Dr Alexandra Stewart

Dr Alexandra Stewart is a Consultant Clinical Oncologist with a special interest in gynaecological oncology, lower gastrointestinal cancer and high dose rate brachytherapy. She qualified in 1997 and trained at Charing Cross and the Royal Marsden Hospitals with a Fellowship at Harvard University in Boston. Her clinical interests include the improvement of radiotherapy dose delivery in pelvic cancer, using conformal radiotherapy and/or brachytherapy.
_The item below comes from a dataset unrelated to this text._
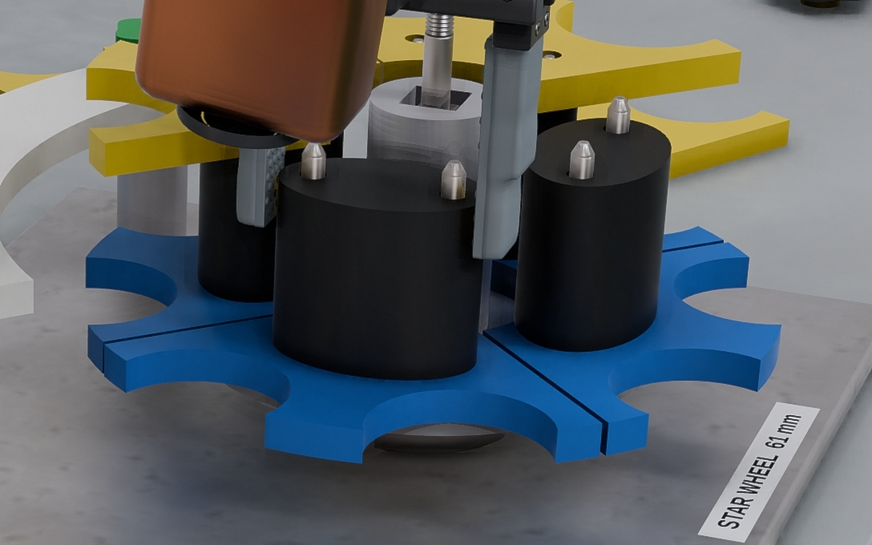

She developed IMRT and image-guided brachytherapy for cervical cancer at St Luke’s Cancer Centre and has introduced rectal brachytherapy to the South of England. She is now introducing IMRT for anal cancer and vulvar cancer at St Luke's.

Mr Mark Halling-Brown

Mark is currently Head of Scientific Computing at Royal Surrey County Hospital. The teams remit covers involvement in a number of areas including Clinical Computing, NCCPM, Radiation Protection, Nuclear Medicine and Radiotherapy. The team are involved in the development of services and techniques for visualization, collection, analysis and investigation of medical imagery, improvement of QA services, development of Remote QC and dose monitoring capabilities and cutting edge techniques for VP SPECT Imaging. Previous to this role, Mark was HSO in the computational biology group at the ICR working on development of a chemogenomic resources for capturing and integrating cancer drug discovery data.